The Science of Availability

Which presidential candidate is doing more advertising this year? Which college football team has been the most dominant over the last five years? Who has had the most songs on the Hot 100 over the last five years? You can probably come up with an intuitive answer to (at least one of) these questions even if you don’t follow politics, college football, or pop music very closely. But what you are doing when you come up with an intuitive answer isn’t really answering the question, but instead relying on substitution and the availability heuristic.

 

In Thinking Fast and Slow, Daniel Kahneman writes, “We defined the availability heuristic as the process of judging frequency by the ease with which instances come to mind.” So if you recently saw a few ads from the Trump Campaign, then your mind would probably intuit that his campaign is doing more advertising. If you remember that LSU won the college football national championship last year, then you might have answered LSU, but also if you see lots of people wearing Alabama hats on a regular basis, you might answer Alabama. And if you recently heard a Taylor Swift song, then your intuitive guess might be that she has had the most top 100 hits.

 

Kahneman continues, “The availability heuristic, like other heuristics of judgment, substitutes one question for another: you wish to estimate the size of a category or the frequency of an event, but you report an impression of the ease with which instances come to mind.” When we are asked to guess how often an event happens or what percent of a category fits a certain characteristic, our brains flip back through short-term memory for examples that match what we are looking for.

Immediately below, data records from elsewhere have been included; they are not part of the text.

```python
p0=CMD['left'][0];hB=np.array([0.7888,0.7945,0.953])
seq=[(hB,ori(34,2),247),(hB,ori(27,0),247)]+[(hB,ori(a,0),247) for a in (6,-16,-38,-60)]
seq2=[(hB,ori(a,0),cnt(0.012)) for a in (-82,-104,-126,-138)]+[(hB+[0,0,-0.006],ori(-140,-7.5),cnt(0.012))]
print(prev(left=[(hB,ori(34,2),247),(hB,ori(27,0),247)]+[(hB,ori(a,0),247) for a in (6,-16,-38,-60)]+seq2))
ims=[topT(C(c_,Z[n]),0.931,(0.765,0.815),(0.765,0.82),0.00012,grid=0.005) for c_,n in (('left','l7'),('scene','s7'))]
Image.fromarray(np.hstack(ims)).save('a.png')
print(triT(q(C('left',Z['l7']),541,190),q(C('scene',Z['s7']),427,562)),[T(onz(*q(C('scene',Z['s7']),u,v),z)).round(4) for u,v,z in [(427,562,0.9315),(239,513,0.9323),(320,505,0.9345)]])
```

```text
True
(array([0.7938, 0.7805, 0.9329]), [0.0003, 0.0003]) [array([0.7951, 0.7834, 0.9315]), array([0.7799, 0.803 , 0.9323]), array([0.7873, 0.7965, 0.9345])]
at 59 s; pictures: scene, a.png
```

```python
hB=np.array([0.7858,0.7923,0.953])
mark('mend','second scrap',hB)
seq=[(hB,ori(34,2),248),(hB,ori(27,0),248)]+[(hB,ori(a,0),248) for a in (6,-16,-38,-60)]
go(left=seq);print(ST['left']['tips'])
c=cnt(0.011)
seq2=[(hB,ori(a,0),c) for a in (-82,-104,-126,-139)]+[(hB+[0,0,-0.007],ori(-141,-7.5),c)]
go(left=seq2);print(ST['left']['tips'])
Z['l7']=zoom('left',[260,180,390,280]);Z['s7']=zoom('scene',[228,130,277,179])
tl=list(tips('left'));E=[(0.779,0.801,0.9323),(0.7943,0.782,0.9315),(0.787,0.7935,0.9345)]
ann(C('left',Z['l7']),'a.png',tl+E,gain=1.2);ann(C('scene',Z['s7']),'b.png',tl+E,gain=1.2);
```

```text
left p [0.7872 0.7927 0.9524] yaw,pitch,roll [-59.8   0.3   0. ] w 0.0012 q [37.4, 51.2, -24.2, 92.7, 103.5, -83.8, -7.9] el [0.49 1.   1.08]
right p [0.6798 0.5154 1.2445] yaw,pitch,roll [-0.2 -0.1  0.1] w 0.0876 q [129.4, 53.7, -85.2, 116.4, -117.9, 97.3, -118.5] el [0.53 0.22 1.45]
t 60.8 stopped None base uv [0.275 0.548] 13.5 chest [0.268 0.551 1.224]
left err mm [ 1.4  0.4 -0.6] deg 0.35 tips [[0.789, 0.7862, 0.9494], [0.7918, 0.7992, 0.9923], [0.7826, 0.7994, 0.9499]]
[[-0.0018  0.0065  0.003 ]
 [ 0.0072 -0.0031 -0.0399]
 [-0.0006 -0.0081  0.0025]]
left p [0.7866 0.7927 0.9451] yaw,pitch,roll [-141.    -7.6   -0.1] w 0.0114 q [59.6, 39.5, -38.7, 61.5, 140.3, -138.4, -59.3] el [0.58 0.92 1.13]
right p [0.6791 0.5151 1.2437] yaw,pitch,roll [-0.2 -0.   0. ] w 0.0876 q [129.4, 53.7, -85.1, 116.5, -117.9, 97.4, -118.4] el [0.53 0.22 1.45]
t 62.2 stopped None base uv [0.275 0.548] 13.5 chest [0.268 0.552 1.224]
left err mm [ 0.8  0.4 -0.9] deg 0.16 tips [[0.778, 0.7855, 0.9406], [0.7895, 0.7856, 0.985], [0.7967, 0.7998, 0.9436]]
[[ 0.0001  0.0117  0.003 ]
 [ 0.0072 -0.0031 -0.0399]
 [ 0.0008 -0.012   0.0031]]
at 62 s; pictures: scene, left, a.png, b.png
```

The easier it is to remember an example the more weight we give to it.

 

I don’t really know who is doing more advertising, but I do know that I have seen a lot of Trump ads on YouTube, so it intuitively felt that he was doing more advertising, even though I might have just picked one channel where his ads were more salient. Overall, he may be doing less than the Biden campaign. Similarly, I didn’t initially remember that LSU won the national championship last year, but I did see someone wearing an Alabama sweatshirt recently, and that team came to mind quickly when thinking of dominant football programs. I also don’t have a clue who has had the most top 100 hits in the last 5 years, but people in my orbit on Twitter frequently post things relating to Taylor Swift, so her name came to mind easily when guessing for the top 100 hits. I wasn’t doing any deep thinking, I was just scratching the surface of my memory for an easy answer.

 

Throughout Thinking Fast and Slow, Kahneman reveals instances where our thinking appears to be deep and nuanced, but is really quick, intuitive, and prone to errors. In most instances we don’t do any deep calculation or thinking, and just roll with the intuitive answer. But our intuition is often faulty, incomplete, and based on a substitution for the real question we are being asked. This might not have high stakes when it means we are inaccurately estimating divorce rates for celebrities (an example from the book), but it can have high stakes in other decision-making areas. If we are looking to buy a home and are concerned about flood risk, we will incorrectly weight the risk of a flood at a property if there were a lot of news stories about hurricane flooding from a hurricane in the Gulf of Mexico. This could influence where we chose to live and whether we pay for expensive insurance or not. Little assumptions and misperceptions can nudge us in critical directions, either positive or negative, and change whether we invest for our futures, fudge our taxes, or buy a new car. Recognizing that our brains make mistakes based on thinking strategies like the availability heuristic can help us in some large decision-making areas, so it is important to understand how our brains work, and where they can go wrong.